PwC: Kazakhstan and Uzbekistan strengthen legal framework for renewable energy development

QAZAQ GREEN. Electricity consumption underpins every aspect of life — at home, at work, and beyond. In Kazakhstan alone, electricity consumption has grown by more than 200% over the past thirty years.

Our lives, and those of future generations, depend not only on digitalisation and the adoption of artificial intelligence, but also on energy sources, which remain our most critical resource.

Central Asian countries are increasingly prioritising the development of renewable energy sources. In recent years, Uzbekistan has attracted about US$6 billion of investment in the sector, while Kazakhstan has secured more than US$2.6 billion.

Why has Uzbekistan been able to attract greater renewable energy investment despite its nominal GDP being 2.5 times lower than Kazakhstan’s? Why does Kazakhstan remain highly dependent on fossil fuels? What steps and conditions could accelerate renewable energy development in Kazakhstan?

These issues were discussed with Natalya Lim, Strategy& and Advisory Leader of Eurasia Region (Strategy& is part of the global PwC network) and leader of PwC’s consulting practice in the region.

How would you describe the overall progress of Kazakhstan and Uzbekistan in the transition to sustainable energy?
Kazakhstan and Uzbekistan have set clear decarbonisation and green economy targets within their national strategies. Kazakhstan aims for a 15% renewable energy share in its energy mix by 2030, while Uzbekistan targets 40%.

Uzbekistan has taken a more ambitious path, driven by obvious economic factors — a large population, rapid growth in electricity consumption, limited reserves of traditional resources (oil, gas, coal), and the policies of President Mirziyoyev, who has prioritised foreign capital and investment attractiveness, with renewable energy at the forefront.

As a result, Uzbekistan has signed agreements with Masdar, ACWA Power, Total Eren and others. The largest renewable energy projects of 2024, financed by international development institutions (IFC, World Bank, ADB, EBRD), already exceed US$1.3 billion. Both countries have also introduced legislation regulating the use of renewables, underscoring their commitment to sustainable development.

The Uzbek government estimates total investment in the sector at about US$6 billion. In Kazakhstan, the figure is more than US$2.6 billion.

However, current progress is insufficient: by 2030 Kazakhstan may face an electricity shortage, while Uzbekistan’s consumption is expected to double. This highlights the need for faster renewable energy deployment and stronger institutional frameworks.

What are the key barriers currently limiting the energy transition in the region?
Despite stated ambitions, Kazakhstan and Uzbekistan face systemic constraints slowing the transition.

Infrastructure barriers include: outdated power grids, weak transmission and dispatch capacity, and limited system flexibility (including the balancing market), which restricts integration of intermittent renewable generation.
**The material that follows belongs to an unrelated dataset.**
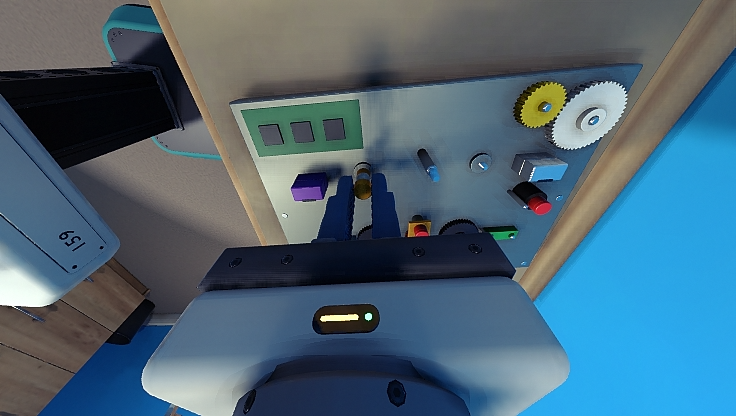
Institutional and regulatory barriers include: unstable legal frameworks, frequent regulatory changes, uncertainty over renewable electricity tariffs, challenges with auctions and contract awards, and bureaucratic inefficiencies.

Social barriers persist as well: coal remains the cheapest and most accessible fuel in Kazakhstan, not only for power plants and businesses, but also for households, particularly in regions without central heating or gas access.
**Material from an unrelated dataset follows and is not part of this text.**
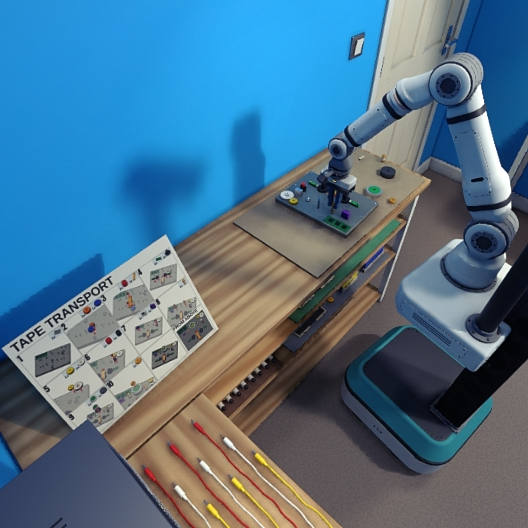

Overcoming these obstacles requires clear national goals, political will, coordinated action among government, business and international partners, and systematic reforms and investment.

A common concern is financing — how can the energy transition be funded effectively?
Renewables require equity and debt financing. Diversification of funding sources is critical — from international financial institutions (where Uzbekistan has set a strong precedent) and development banks, to private investors.

Capital markets are playing a growing role, alongside demand for transparency and ESG reporting. Public-private partnerships also offer mechanisms to combine resources and expertise for large-scale projects.

For example, the International Finance Corporation (IFC) provided ACWA Power with a US$240 million Islamic Equity Bridge Loan to support Uzbekistan’s renewable energy transition.

Another tool is the adoption of green taxonomies — classification systems for sustainable activities that align climate, energy and financial policies. Both Kazakhstan and Uzbekistan have developed their own taxonomies, establishing clearer standards for investors and enabling more structured access to sustainable financing.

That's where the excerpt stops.